McVey lo miró un momento y luego abrió la carpeta.

En sus manos sostenía las fotos de un asesinato encarnizadamente violento. Un hombre yacía muerto en lo que parecía un apartamento. Fotos más detalladas mostraban primeros planos de sus rodillas. Ambas habían sido destrozadas por un solo y potente disparo.

– Es un Colt 38 automático, fabricado en Estados Unidos, con silenciador. Lo encontramos a su lado. La cacha tenía cinta adhesiva. No hay huellas ni número de registro -advirtió Lebrun, con voz queda.

McVey miró las otras dos fotos. La primera era del rostro del hombre. Estaba hinchado hasta tres veces el tamaño normal, y los ojos se le salían del cráneo en una expresión de terror. En torno al cuello tenía enrollado un cable de alambre que podría haber sido un colgador. La segunda foto era de las partes bajas. Los genitales de la víctima habían sido destrozados de un disparo.

– ¡Jooder! -murmuró McVey, por lo bajo.

– Fue la misma arma -dijo Lebrun.

– Alguien quería que hablara -dijo McVey, y lo miró.

– Si hubiera sido yo la víctima, les habría dicho lo que hubieran querido -dijo Lebrun-. Sólo con la esperanza de que me mataran.

– ¿Por qué me enseña esto? -inquirió McVey.

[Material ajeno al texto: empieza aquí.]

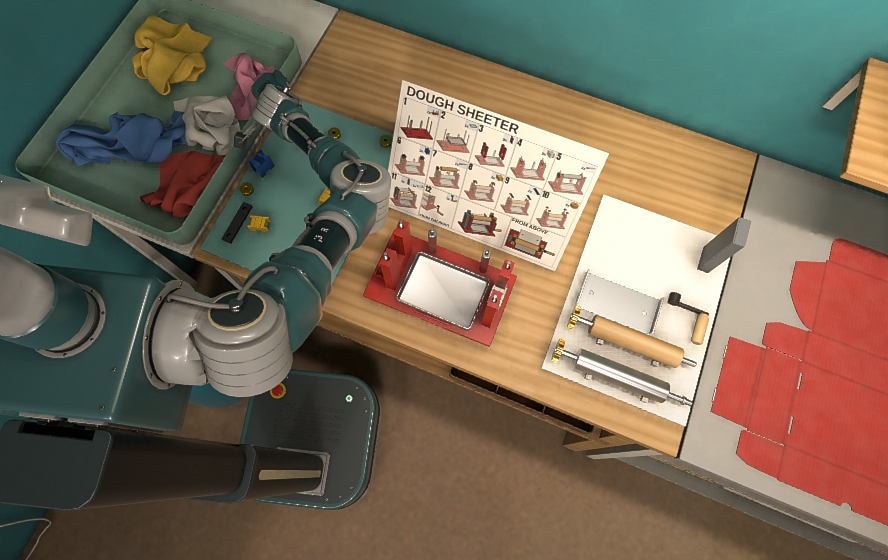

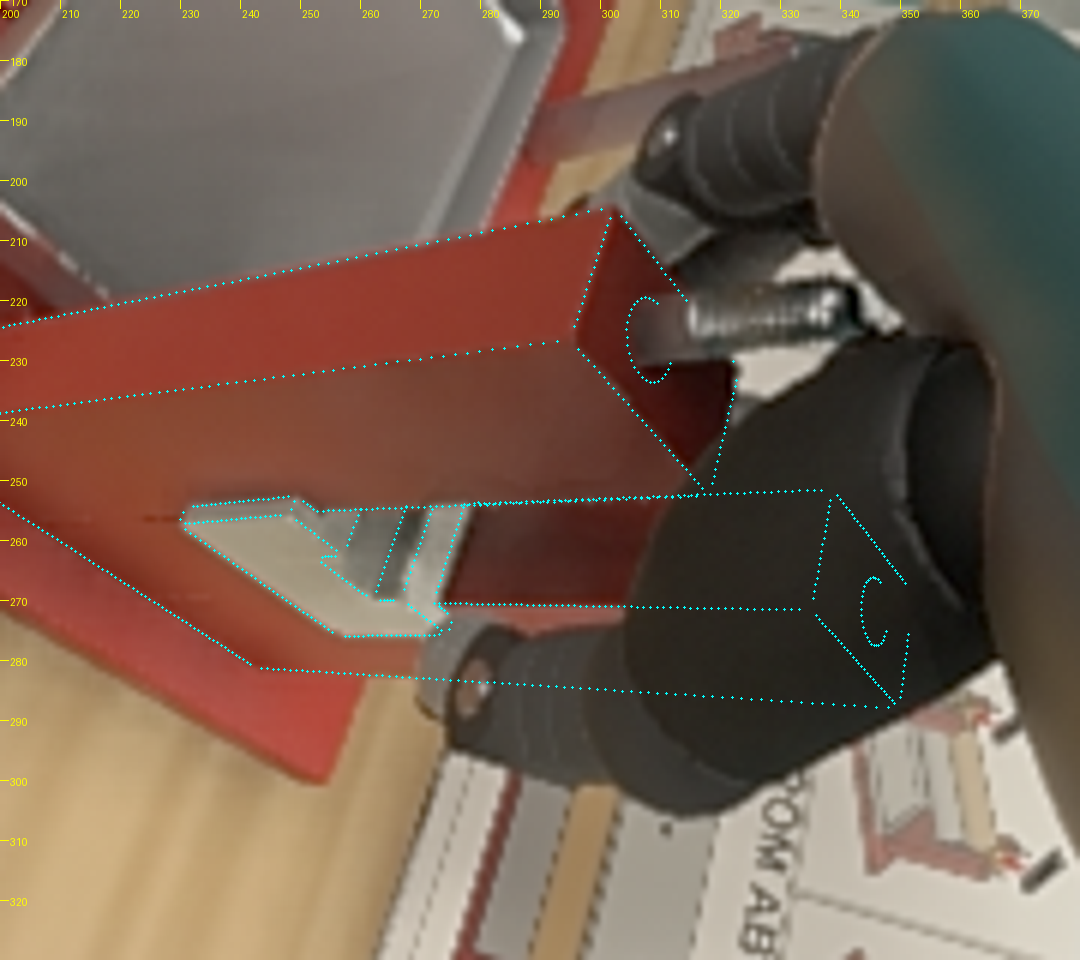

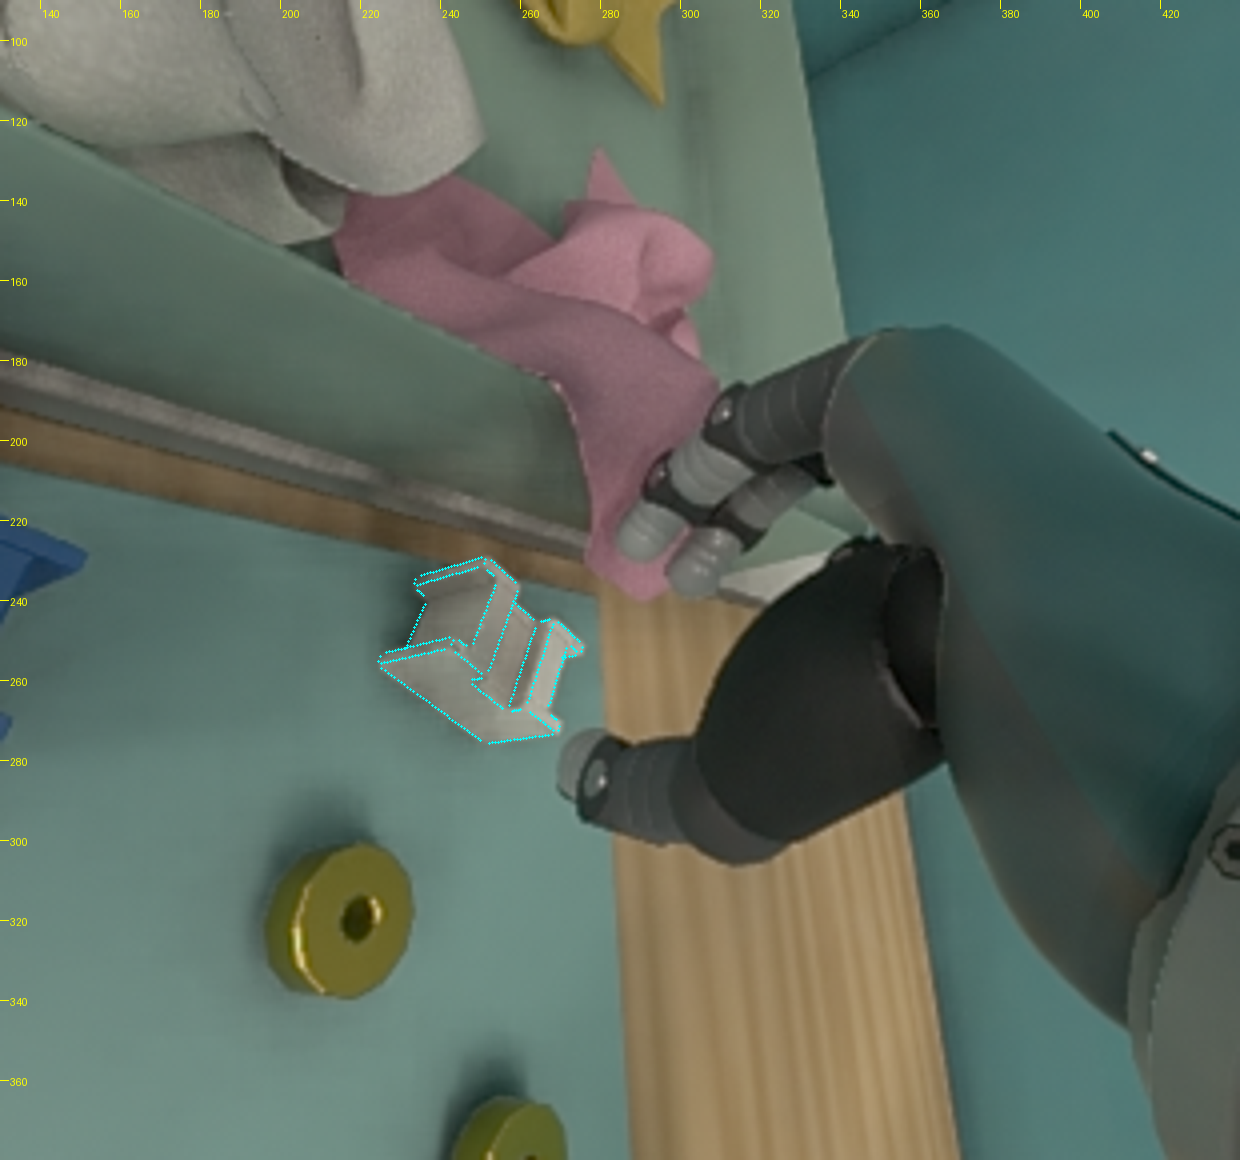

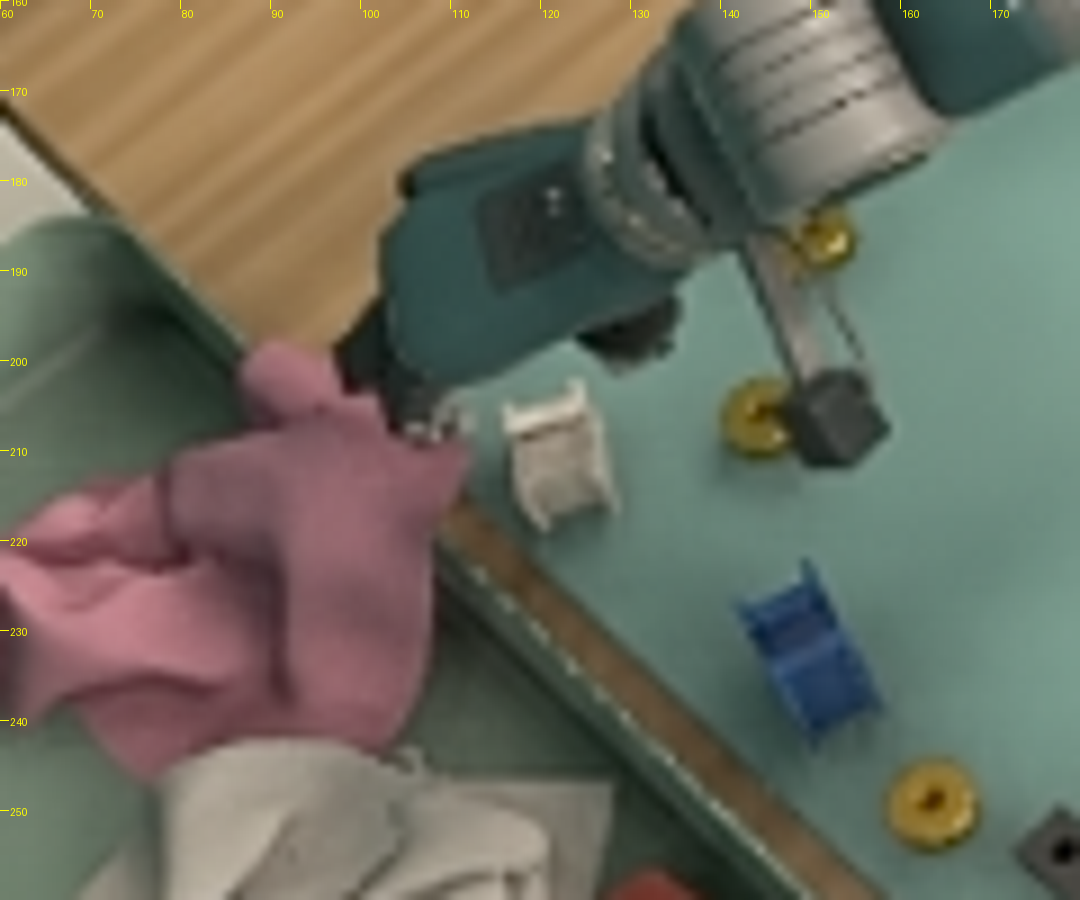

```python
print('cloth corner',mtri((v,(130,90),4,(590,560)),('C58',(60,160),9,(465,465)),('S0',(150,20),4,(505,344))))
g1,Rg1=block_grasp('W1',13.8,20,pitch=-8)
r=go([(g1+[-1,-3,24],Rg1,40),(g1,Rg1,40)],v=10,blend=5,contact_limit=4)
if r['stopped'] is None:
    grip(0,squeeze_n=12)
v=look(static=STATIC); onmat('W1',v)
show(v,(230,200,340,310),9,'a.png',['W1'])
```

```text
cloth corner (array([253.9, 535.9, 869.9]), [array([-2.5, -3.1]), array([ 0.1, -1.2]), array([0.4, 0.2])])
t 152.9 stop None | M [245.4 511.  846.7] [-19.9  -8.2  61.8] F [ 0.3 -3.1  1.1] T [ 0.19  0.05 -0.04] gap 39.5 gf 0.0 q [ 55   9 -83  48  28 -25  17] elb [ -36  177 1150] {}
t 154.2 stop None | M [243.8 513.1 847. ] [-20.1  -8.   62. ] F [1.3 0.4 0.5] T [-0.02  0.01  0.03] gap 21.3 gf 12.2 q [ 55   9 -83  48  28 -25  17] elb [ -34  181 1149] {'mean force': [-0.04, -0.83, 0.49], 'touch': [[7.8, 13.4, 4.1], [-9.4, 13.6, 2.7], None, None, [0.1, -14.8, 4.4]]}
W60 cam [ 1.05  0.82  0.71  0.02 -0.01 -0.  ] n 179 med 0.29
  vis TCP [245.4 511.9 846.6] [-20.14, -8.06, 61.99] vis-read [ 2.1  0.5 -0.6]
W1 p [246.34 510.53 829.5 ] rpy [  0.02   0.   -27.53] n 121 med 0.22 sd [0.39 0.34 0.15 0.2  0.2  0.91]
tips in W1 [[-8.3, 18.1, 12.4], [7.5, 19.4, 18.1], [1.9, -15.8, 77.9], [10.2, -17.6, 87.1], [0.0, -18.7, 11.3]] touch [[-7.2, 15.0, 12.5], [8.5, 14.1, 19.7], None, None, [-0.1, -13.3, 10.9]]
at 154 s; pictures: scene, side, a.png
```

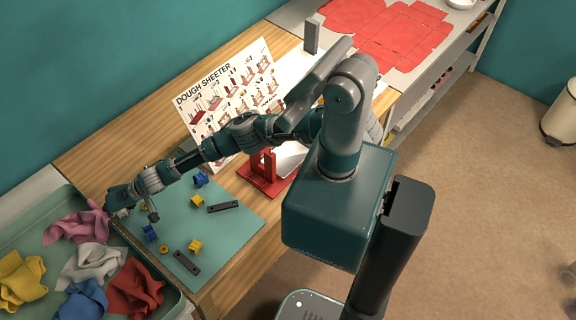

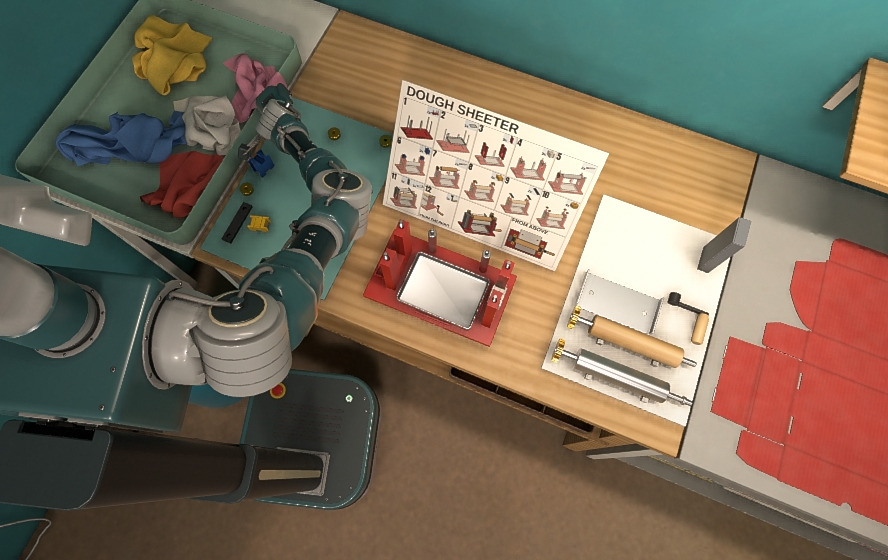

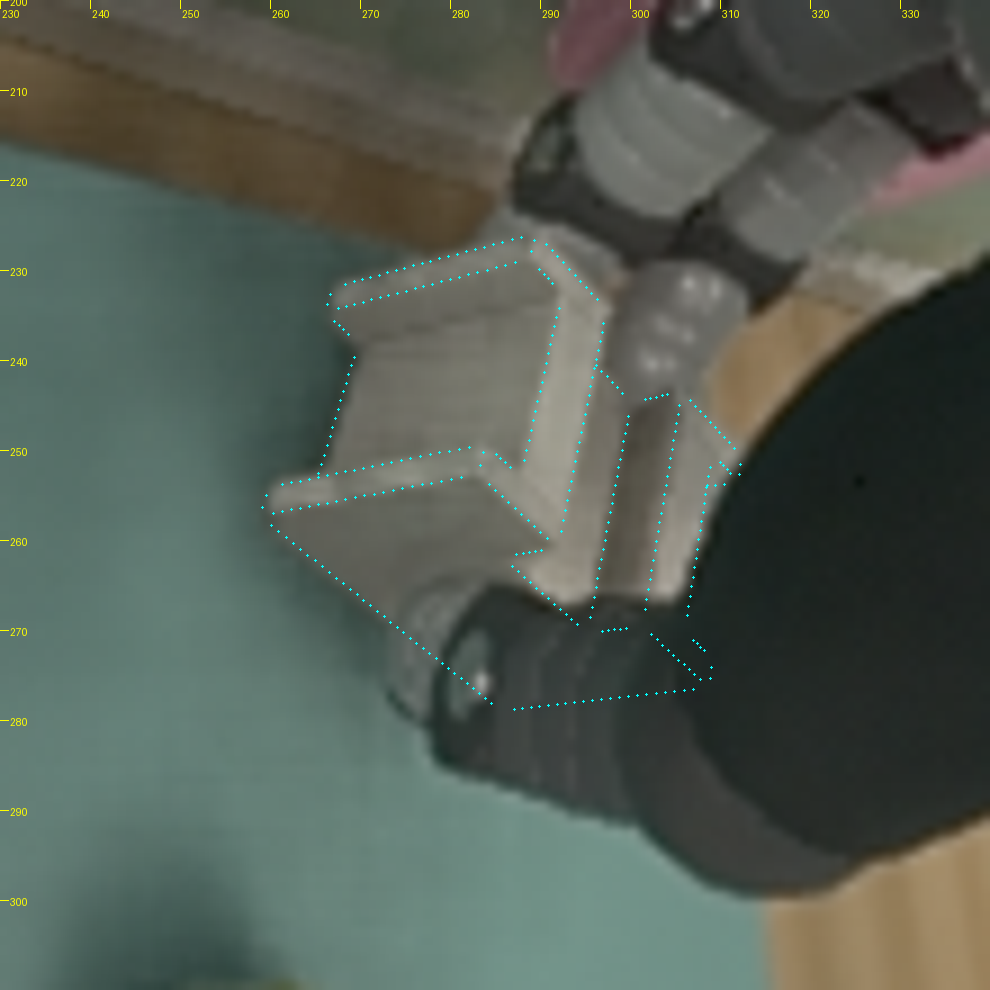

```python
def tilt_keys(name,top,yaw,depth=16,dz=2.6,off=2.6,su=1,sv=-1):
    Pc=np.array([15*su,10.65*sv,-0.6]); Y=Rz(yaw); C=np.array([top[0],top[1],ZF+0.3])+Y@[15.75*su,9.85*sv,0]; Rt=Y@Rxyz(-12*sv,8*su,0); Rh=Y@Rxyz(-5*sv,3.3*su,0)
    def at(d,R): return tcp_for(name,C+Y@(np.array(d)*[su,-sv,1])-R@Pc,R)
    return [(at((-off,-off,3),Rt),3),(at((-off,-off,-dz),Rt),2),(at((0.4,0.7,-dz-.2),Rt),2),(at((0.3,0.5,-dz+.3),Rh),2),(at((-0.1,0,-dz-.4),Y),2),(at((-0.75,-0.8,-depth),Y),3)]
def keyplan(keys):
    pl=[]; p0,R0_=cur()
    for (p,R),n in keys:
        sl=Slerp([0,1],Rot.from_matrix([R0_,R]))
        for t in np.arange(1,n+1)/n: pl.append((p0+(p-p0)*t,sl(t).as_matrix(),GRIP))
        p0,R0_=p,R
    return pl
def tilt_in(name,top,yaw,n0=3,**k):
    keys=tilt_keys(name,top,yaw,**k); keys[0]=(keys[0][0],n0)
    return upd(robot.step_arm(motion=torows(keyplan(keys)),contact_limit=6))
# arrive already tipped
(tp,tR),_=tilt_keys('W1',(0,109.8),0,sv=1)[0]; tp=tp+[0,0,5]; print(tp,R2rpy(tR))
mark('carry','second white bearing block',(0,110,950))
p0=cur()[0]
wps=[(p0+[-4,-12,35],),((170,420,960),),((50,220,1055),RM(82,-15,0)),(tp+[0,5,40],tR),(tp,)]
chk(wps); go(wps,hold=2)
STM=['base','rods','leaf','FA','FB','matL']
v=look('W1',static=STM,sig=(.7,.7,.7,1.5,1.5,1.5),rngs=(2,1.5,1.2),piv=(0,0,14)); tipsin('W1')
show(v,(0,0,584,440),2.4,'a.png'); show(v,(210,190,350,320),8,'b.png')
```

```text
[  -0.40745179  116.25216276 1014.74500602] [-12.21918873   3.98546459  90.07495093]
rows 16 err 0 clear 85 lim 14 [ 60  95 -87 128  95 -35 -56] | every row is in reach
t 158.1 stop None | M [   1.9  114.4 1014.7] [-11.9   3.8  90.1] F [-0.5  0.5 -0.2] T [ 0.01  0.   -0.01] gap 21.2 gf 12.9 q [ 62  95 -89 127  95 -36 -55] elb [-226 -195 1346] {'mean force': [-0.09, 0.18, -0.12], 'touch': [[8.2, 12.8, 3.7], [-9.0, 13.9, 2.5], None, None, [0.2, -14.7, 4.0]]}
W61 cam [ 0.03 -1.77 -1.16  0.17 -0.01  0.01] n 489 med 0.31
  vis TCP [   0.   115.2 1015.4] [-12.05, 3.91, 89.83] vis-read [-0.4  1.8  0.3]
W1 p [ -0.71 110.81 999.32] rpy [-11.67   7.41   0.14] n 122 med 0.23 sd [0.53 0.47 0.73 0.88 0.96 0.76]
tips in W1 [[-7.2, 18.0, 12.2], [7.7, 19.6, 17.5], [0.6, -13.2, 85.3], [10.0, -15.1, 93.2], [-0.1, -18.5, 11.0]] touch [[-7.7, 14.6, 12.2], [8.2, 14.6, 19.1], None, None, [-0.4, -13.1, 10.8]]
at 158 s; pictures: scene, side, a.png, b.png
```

La Prefectura Central de la Policía de París tenía un expediente brillante en lo que se refería a las investigaciones de homicidios en la región metropolitana. Era evidente que no necesitaban sus consejos.

– Porque no quiero que vuelva a Londres tan precipitadamente.

– No lo entiendo -dijo McVey, y volvió a mirar la carpeta abierta.

– Se llama Jean Packard. Trabajaba como detective privado para la oficina de París de Kolb International. El martes, el doctor Osborn lo contrató para que localizara a alguien.

– ¿Osborn?

Lebrun encendió otro cigarrillo, apagó la cerilla y asintió con la cabeza.

– El que hizo esto era un profesional, no Osborn -aventuró McVey.

– Ya lo sé. El departamento técnico encontró unas huellas dactilares borrosas sobre un vaso roto. No eran de Osborn y no teníamos nada en nuestro ordenador que coincidiera con ellas. De modo que las enviamos a Interpol en Lyón.

¿Y…?

– McVey, hemos encontrado el cadáver esta misma mañana.

– Pero no fue Osborn -dijo McVey, seguro.

– No, no fue Osborn -consintió Lebrun-. Y puede que sea una absoluta coincidencia y que no tenga nada que ver con él.

McVey volvió a sentarse.

Lebrun cogió la carpeta y la devolvió al archivo.

– Estará pensando que las cosas se complican, y que este Jean Packard no tiene nada que ver con los cuerpos decapitados y la cabeza suelta. Ahora también está pensando que vino a París a causa de Osborn, porque había una mínima posibilidad de que estuviera implicado. Y ahora, esto. Así que estará diciéndose que, si seguimos investigando, dedicándole tiempo, después de todo puede que haya una conexión… ¿Tengo razón o no?

McVey levantó la cabeza para responder. -Oui-dijo.